Trinidad and Tobago Sunday Guardian
- Front page of the Trinidad and Tobago Guardian (24 March 2020)
- Type: Weekly newspaper
- Format: Tabloid
- Owner: Guardian Media Limited
- Editor: Debra Wanser
- Managing Editor: Kaymar Jordan
- Founded: 1917 (108 years ago)
- Language: English
- Headquarters: 22–24 St. Vincent Street, Port of Spain
- Circulation: 40,000 (2002)
- Website: guardian.co.tt

= Trinidad and Tobago Guardian =

Daily newspaper in Trinidad and Tobago

The Trinidad and Tobago Guardian (together with the Sunday Guardian) is the oldest daily newspaper in Trinidad and Tobago. The paper is considered the newspaper of record for Trinidad and Tobago. The slogan of the paper is The Guardian of Democracy.

The newspaper is owned and published by Guardian Media Limited. The main office of the Guardian is located at St. Vincent Street, Port of Spain.

==Format==
It began as a broadsheet but in November 2002 changed to tabloid format, known as the "G-sized Guardian". In June 2008, the paper changed to a smaller-size tabloid.
On 11 September 2017, the company launched a new layout.

==History==
Its first edition was published by the Trinidad Publishing Co. on Sunday 2 September 1917.
In 1955, according to an advertisement in Editor & Publisher, the Trinidad Publishing Co. operated the Guardian, the Sunday Guardian, and the Evening News.

On 2 September 2017, the Trinidad and Tobago Guardian celebrated its 100th anniversary.

==Staff==
Debra Wanser has been the editor of the Trinidad and Tobago Sunday Guardian since 2007, and daily news editor since 2001. Kaymar Jordan is the current managing editor of Guardian Media Limited; she started in 2022.

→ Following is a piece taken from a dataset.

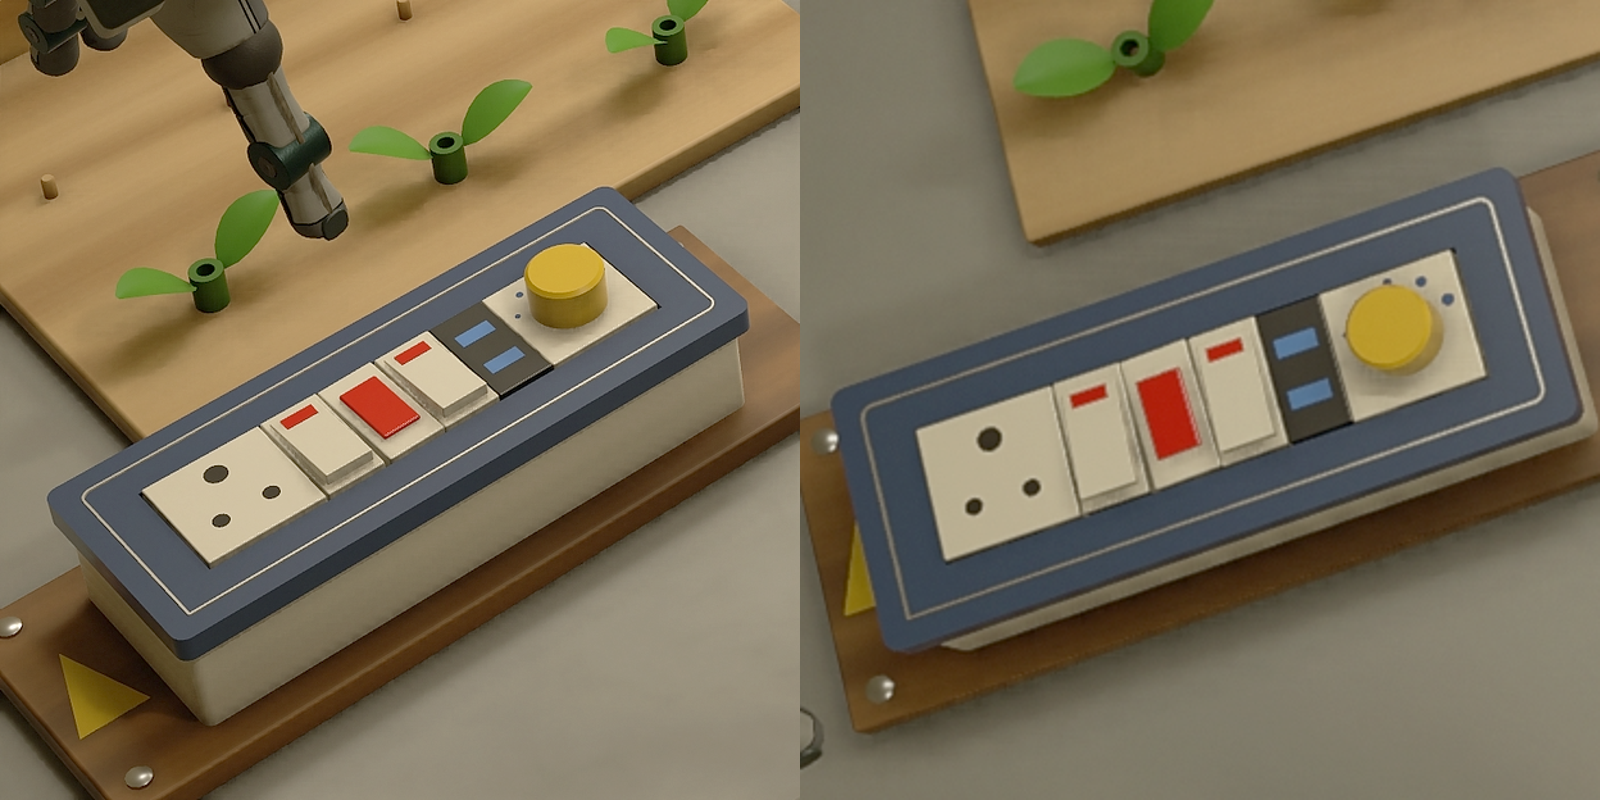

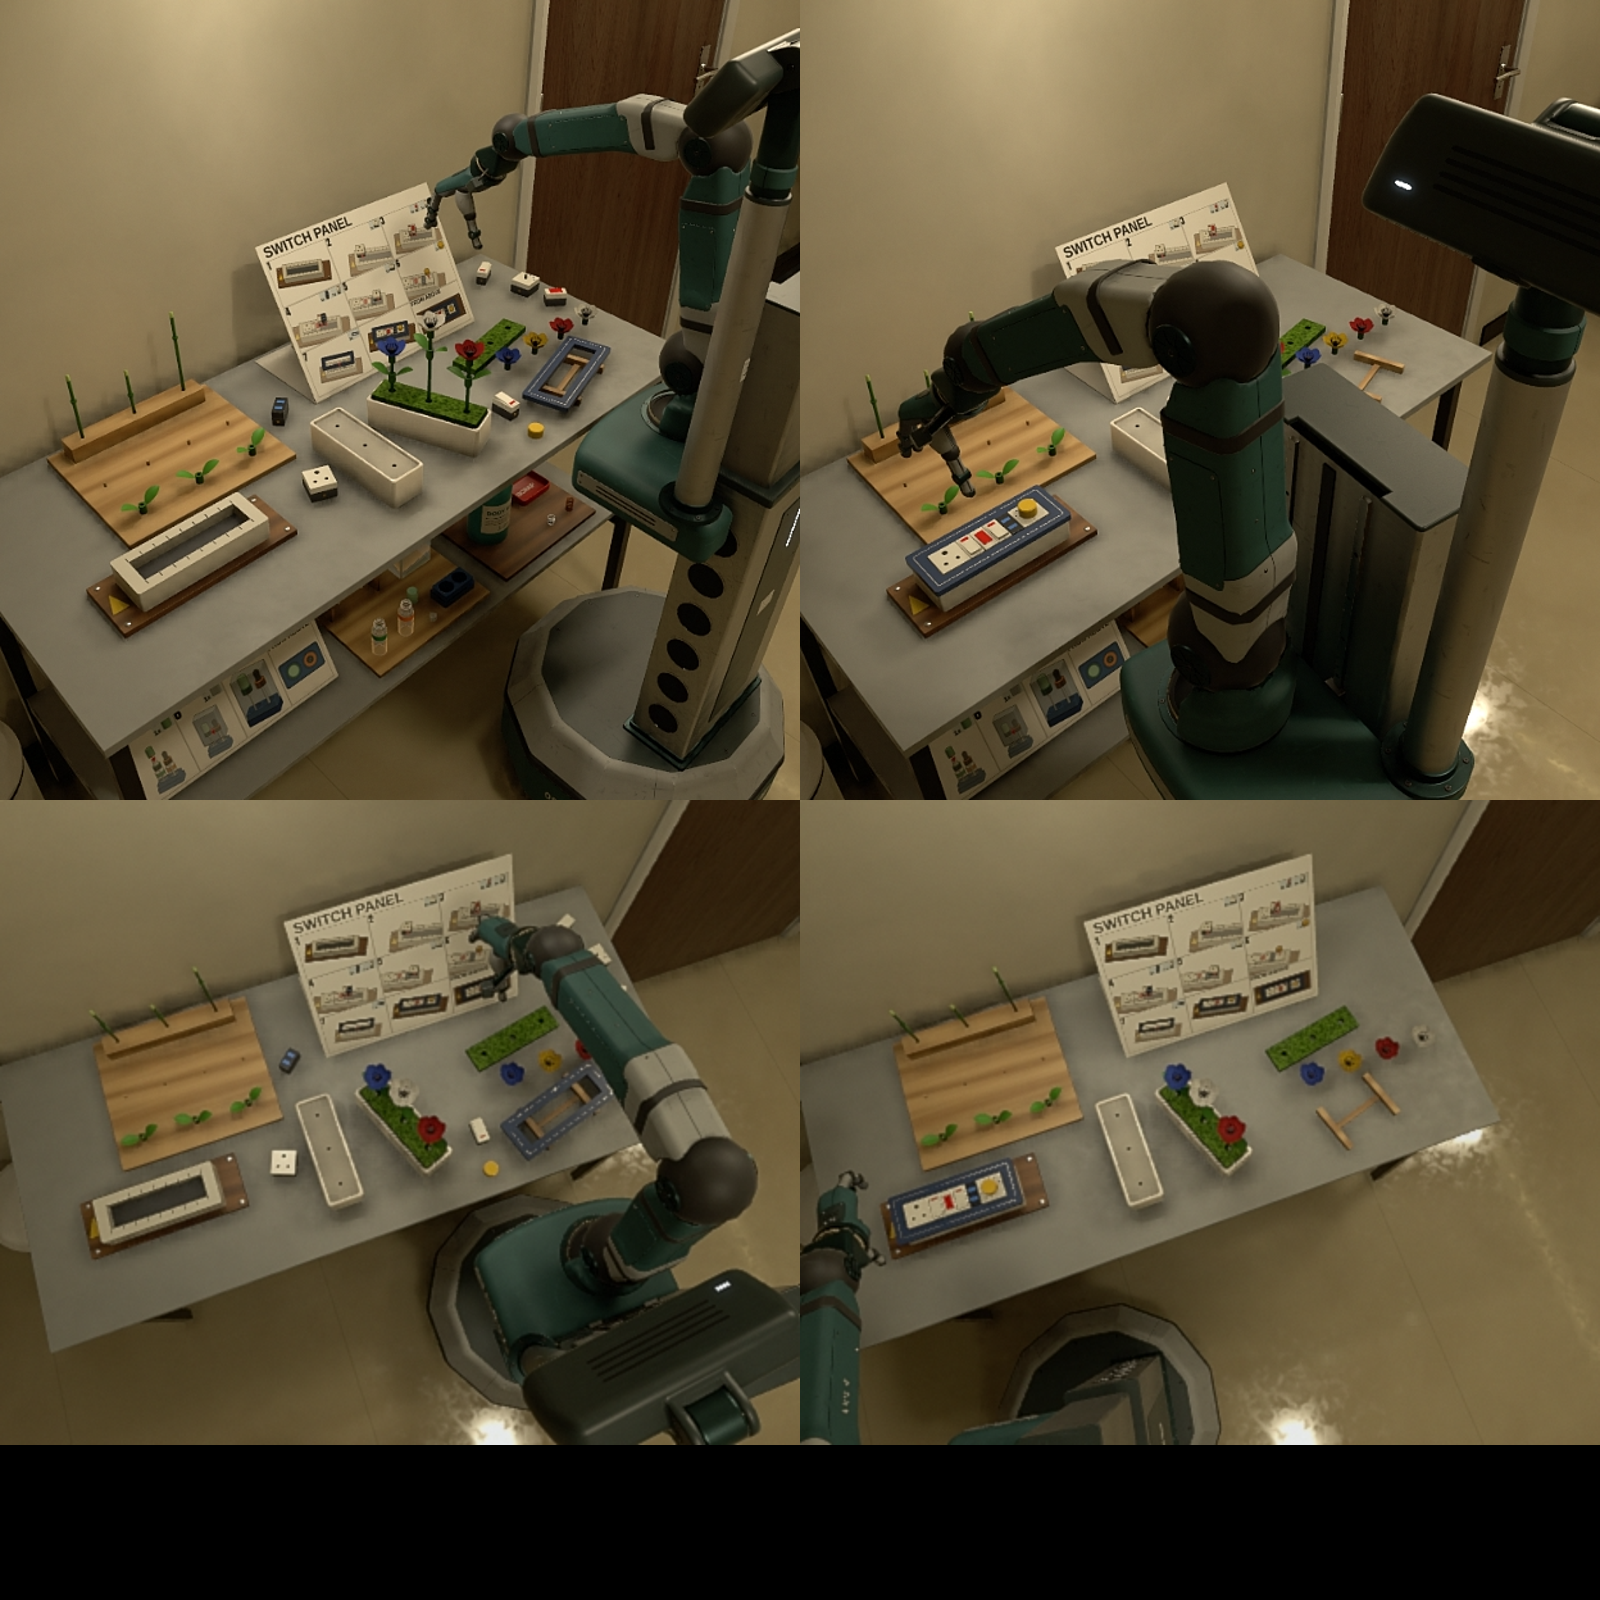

Journalists have included the writer Seepersad Naipaul. A book published by Peepal Tree Press, Seepersad Naipaul, Amazing Scenes: Selected Journalism 1928–1953 covers 25 years of Naipaul's columns and articles in the Guardian. Naipaul was initially charged with reporting on the lives of the "East Indians". The articles often reflect on topical issues of the day but are notable for their humour.